The Roman Chair mainly is used to perform the back hyperextension. When carrying out this exercise, place the back of your legs near the hamstrings under the leg restraints, with your torso lying face down on the declined bench. Also use your leg to hold yourself in position, and use your trunk muscles to raise your torso off the bench as high in the air it can go.

At the top pause for a moment and return to the bench, repeat the exercises as many as you can. This exercise helps to strengthen the lower back muscles, also as you raise your torso up make sure your, you exhale and inhale as you come down. Breathing correctly helps accentuates the development of the abdominals. Also the declined bench of the Roman Chair can also be used for sit up and abdominals crunches. When carrying out these exercises, place your back on the bench, and hold your ankles under the foot restraints. When doing the sit up, allow your abdominal muscle pull you from the decline position to a full sitting up position. When rising to the sitting position exhale and inhale as you return to the declined lying position and repeat as many as you can. Also when carrying out the declined crunch your back should be placed on the bench with your ankles held onto to the foot restraints, then use your abs to pull you a half sit up position and remain in this position for a count of two. As you return to the bench inhale, and do it as many times as you can.
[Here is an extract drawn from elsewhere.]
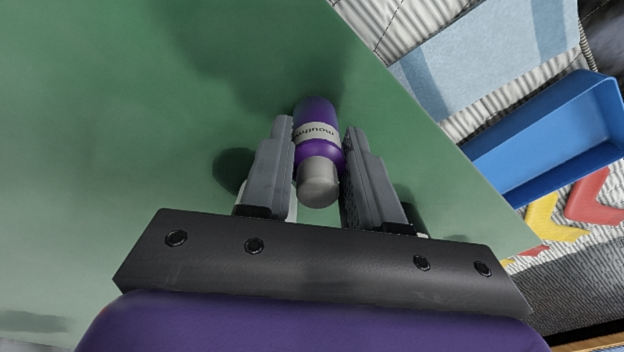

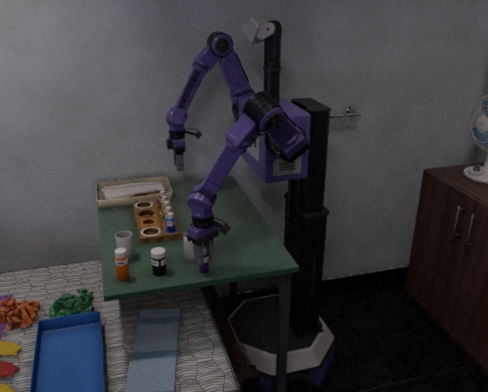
Though, the Roman Chair helps prevent injury with strong torso muscles as well as reducing chronic back pain. When carrying out any exercise using the Roman Chair ensure that you perform the exercise correctly in order not to injure yourself. Performing the sit up exercise has the highest risk of sustaining injuring, therefore many health experts prefer the exercise is not perform at all because it is an inefficient abdominal target. The more focus exercise is the crunch and leg lift abs exercises and they more efficient.
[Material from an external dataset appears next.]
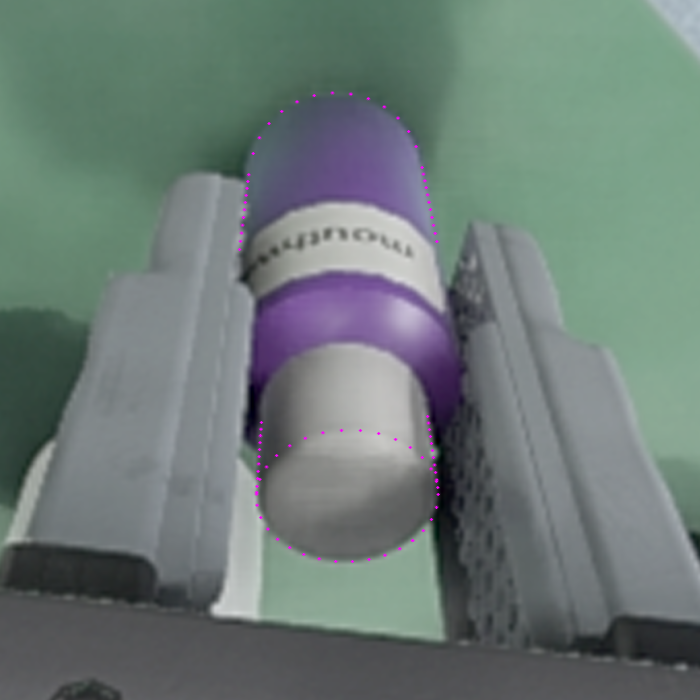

When doing sit up make sure your hand is not behind your neck as you carry out the exercise. Sit up is safe carrying out if you can keep your back straight through out the movement. Though as the muscles becomes tired the back aches and puts strain on the back. Placing your hand behind the neck increases the pain on the back and should be avoided. The abdominal crunch is a more targeted and effective exercises for abdominal strength development.

Variation in technique

The Roman Chair can be used to perform various exercises when it is varied. The back hyperextension exercise combines a twisting motion to the end of the movement. As you reach the top of the range of motion, as you twist, the strain on the muscles, and the side of the back increases. The exercise could be made more difficult by advanced lifters who add weight to the back hyperextension.

Benefits of Roman Chair

The number of people suffering from chronic back pains is numerous and medical reports have shown that a lot of pain can reduced through exercise that strengthen the core torso and back muscles. This is one the great importance of the Roman Chair. Also, it is an effective gym equipment used in targeting muscle strain on the lower back, glutes, hamstrings, and abdominal muscles.